I am telling you about Mrs. Smith because there is a perception that emergency physicians can handle anything, from chest colds to heart attacks.
In reality, that’s not true. An obvious example is that I don’t do brain surgery. But what a lot of people don’t understand is that I am not very good at caring for people with ongoing diabetes or high blood pressure, either.
Balancing medications for chronic diseases is complex. When people come to the emergency department for treatment of diabetes or congestive heart failure, they are going to the wrong doctor.
Why are primary care physicians better? They are specialists in dealing with chronic diseases and in the relationships that are behind the best kind of care. Managing a chronic disease often requires both medication and lifestyle changes like exercising more and eating better. Finding a solution takes negotiation and the relationship between doctor and patient plays a critical role in that process.

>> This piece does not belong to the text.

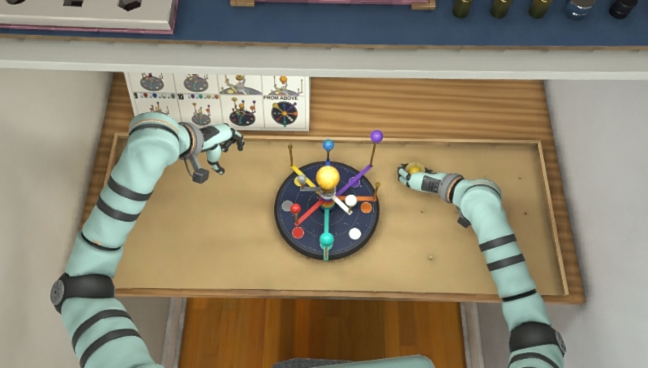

Lincoln County Healthcare is trying to do a better job of keeping patients like Mrs. Smith out of the hospital for two reasons: it’s better for Mrs. Smith and it’s less expensive. With the federal government cutting back on Medicare and MaineCare, which cover the majority of our patients, we need to offer care that is less expensive if we are going to remain accessible to our communities.
But just more affordable isn’t enough, we also want to get better, and that’s why we are investing in a new kind of practice called the Patient Centered Medical Home.
A Medical Home offers team-oriented care with physicians, nurses, educators and other providers working together to keep patients well. Care is more accessible with weekend hours and flexible scheduling so patients like Mrs. Smith can usually see their doctor the same day if they have a problem. But perhaps the best way to explain how it is different is to focus on the word “Home.”
Your home is more than a place, it is relationships and the comfort and safety those relationships offer.
For Mrs. Smith, one of those relationships would be the same doctor she has now. Another would be a care manager who checks in frequently with patients with chronic conditions. If Mrs. Smith’s weight increases or she becomes short of breath, the care manager would bring her in for a checkup.
Following the appointment, her doctor might change her prescription. And before she even leaves the building, the practice’s pharmacist would discuss how often and when to take the medication. A follow-up appointment would be scheduled in a week or two.
This new kind of practice is less expensive in the long run because Mrs. Smith avoids emergency department visits – the most expensive type of care. It is better because Mrs. Smith is healthier and gets to stay at home, with friends and family and her dog. It is nicer because Mrs. Smith has relationships with several providers now and she knows that each is looking out for her.
Trying to make our healthcare better at the same time we make it affordable and nicer is very ambitious, but if we do it right, we can rewrite the stories of a lot of Mrs. Smiths, and that’s a goal worth having.